The Hunger Games: Catching Fire

Posted on: 29th November 2013  |
Category: Faith and culture
Tags: The Hunger Games

Director: Francis Lawrence

Starring: Jennifer Lawrence, Josh Hutcherson, Liam Hemsworth

UK Release date: 22 November 2013

Certificate: 12A (146 mins)


It has been a year, Katniss Everdeen is back, and revolution is in the air.  The scene opens on a brief respite in the woods outside District 12.  Katniss is hunting, and soon to depart on a ceremonial tour of Panem in the run-up to the Seventy-Fifth Annual Hunger Games.  Her sudden hallucinatory vision of a murdered teenager reminds us of gladiatorial horror, past and pending, and we know that the muscled embrace by her hunky friend Gale will not shield our heroine from what awaits her.

For in the districts, revolt foments.  And it does not take long for Katniss to realise that her defiance of the Gamemakers at the finale of the last games, with suicide on her lips and poisoned berries in her fist, has transfigured her into a living symbol of hope.

But thoughts run otherwise in the Capitol.  Diabolical in cunning, President Snow and his sadistic thought police have concocted a plan to squelch all rebellion.  Katniss and Peeta, the star-crossed lovers, inspirations of the people, will be thrown back into the arena.  This time with twenty-two other veterans of the games, every one an experienced and deadly victor.  The stakes are raised, and, correspondingly so, the captivation of the drama; relative to its predecessor, at least.

At this point, the most politic assessment of the film may be that lovers of the first movie will almost certainly find even more to love in the sequel.  But any candid viewing must confess that the most interesting thing about this film, like its predecessor, is the high quality of its superficiality.
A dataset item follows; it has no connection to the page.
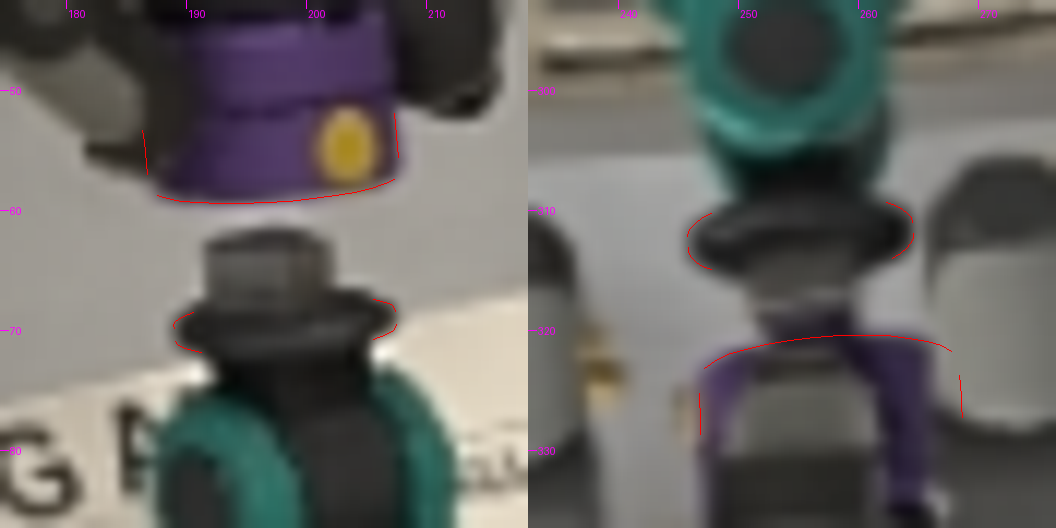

Cinematographically, the film is flawless.  Epic wide-angle shots of cities, crowds and wilderness landscapes.  Smoothly integrated CGI.  Unsteady closeup handcams at intimate moments, expertly evoking the uncertainty which shakes the emotions of our protagonist.  Yet for all of this, the film as a whole seems to lack a certain something.

And the problem is not in the (necessarily) simplified adaptation of the story from original paperback form.  Far from it.  Casual readers of the book will be delighted to rediscover its key characters and cliff-hangers faithfully rendered.  There is even a striking sense in which the onscreen spectacle plays out like the events of the story videotaped.

But this is also the problem.  Obvious care was taken to translate the words to images, and scene by scene there is a manifest concern for even-handed accuracy.  However, like a nineteenth century literalist translation of a passion-driven Russian novel, the film comes across as adequate at the level of surface activity, yet admits only occasional flashes of the tumultuous genius below.

For example, we see a challenge accepted, a kiss stolen, a death delivered, yet only learn in a limited sense what it means.  There is scarcely a reflective moment to share the interior concerns of the characters; the episodes simply roll out, to adapt a phrase, like one darn thing after another. There are eye-popping events and table-turning decisions, but we as the audience are not helped very far along in determining why we are really supposed to care.

Which brings back the suggestion that for all of its surface sparkle, the film as a whole still lacks a certain something.  And it may be that the precise thing it lacks, paradoxically, is a whole.

Eight hundred years ago in Paris, St Thomas Aquinas observed that every living material thing is made up of more than one part.  Be it vegetable, beast or human being, what makes any of these compound creatures something single is an intuited principle of unity he called an anima.  It is word from which we derive ‘animal’ and ‘animate’, and its usual translation is ‘soul’.

When the credits roll for The Hunger Games: Catching Fire the most important thing about it might be a failure of soul.  While outwardly it can boast all the glamourous trappings of Hollywood, inwardly it still ends feeling empty.  The best hope for the series, then, may be its promised revolution:  a radical turn, wherein all the assembled pieces, heretofore not enough to make a life, at last add up to one.